Written by Michael Larabel in Intel on 9 October 2025 at 09:00 AM EDT. 4 Comments
At the Intel Tech Tour in Arizona, an entire slot was devoted to talking up their next-gen IPU to be found with upcoming high-end Panther Lake laptops. This was in addition to the main Intel Panther Lake / Xe3 presentation. IPU product marketing manager Tomer Rider presented on their IPU7.5 tech, but unfortunately like we have seen with Intel's IPU tech since Alder Lake, there are user-space binary blobs involved.

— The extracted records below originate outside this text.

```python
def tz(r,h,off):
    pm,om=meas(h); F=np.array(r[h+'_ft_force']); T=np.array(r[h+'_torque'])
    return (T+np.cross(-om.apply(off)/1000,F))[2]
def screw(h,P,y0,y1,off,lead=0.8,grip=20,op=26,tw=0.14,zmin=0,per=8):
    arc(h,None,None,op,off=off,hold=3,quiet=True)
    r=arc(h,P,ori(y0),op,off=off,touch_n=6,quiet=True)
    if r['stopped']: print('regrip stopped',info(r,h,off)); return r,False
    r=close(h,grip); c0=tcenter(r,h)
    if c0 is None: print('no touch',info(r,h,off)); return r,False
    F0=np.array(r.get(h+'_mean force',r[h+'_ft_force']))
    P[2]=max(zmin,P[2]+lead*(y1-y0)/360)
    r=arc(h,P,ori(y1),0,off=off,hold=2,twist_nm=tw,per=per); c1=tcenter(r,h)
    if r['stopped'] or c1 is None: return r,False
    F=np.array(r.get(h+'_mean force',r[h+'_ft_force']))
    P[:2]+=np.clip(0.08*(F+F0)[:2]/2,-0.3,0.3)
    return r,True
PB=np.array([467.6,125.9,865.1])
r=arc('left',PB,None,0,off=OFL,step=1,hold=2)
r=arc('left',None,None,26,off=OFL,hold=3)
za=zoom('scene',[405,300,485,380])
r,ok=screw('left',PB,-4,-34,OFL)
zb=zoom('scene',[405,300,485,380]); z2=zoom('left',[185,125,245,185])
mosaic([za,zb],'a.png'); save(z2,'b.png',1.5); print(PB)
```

Intel talked up their IPU 7.5 image processing tech that can be used by Panther Lake. I asked during a round table on the IPU afterwards whether it's now mandated or anything to encourage laptop vendors to make use of it, since we have seen only a portion of the laptop vendors make use of IPU 6 and IPU 7. It's still up to the vendor to decide if they want to make use of the Intel IPU or go with some lower-cost USB-based web camera solution.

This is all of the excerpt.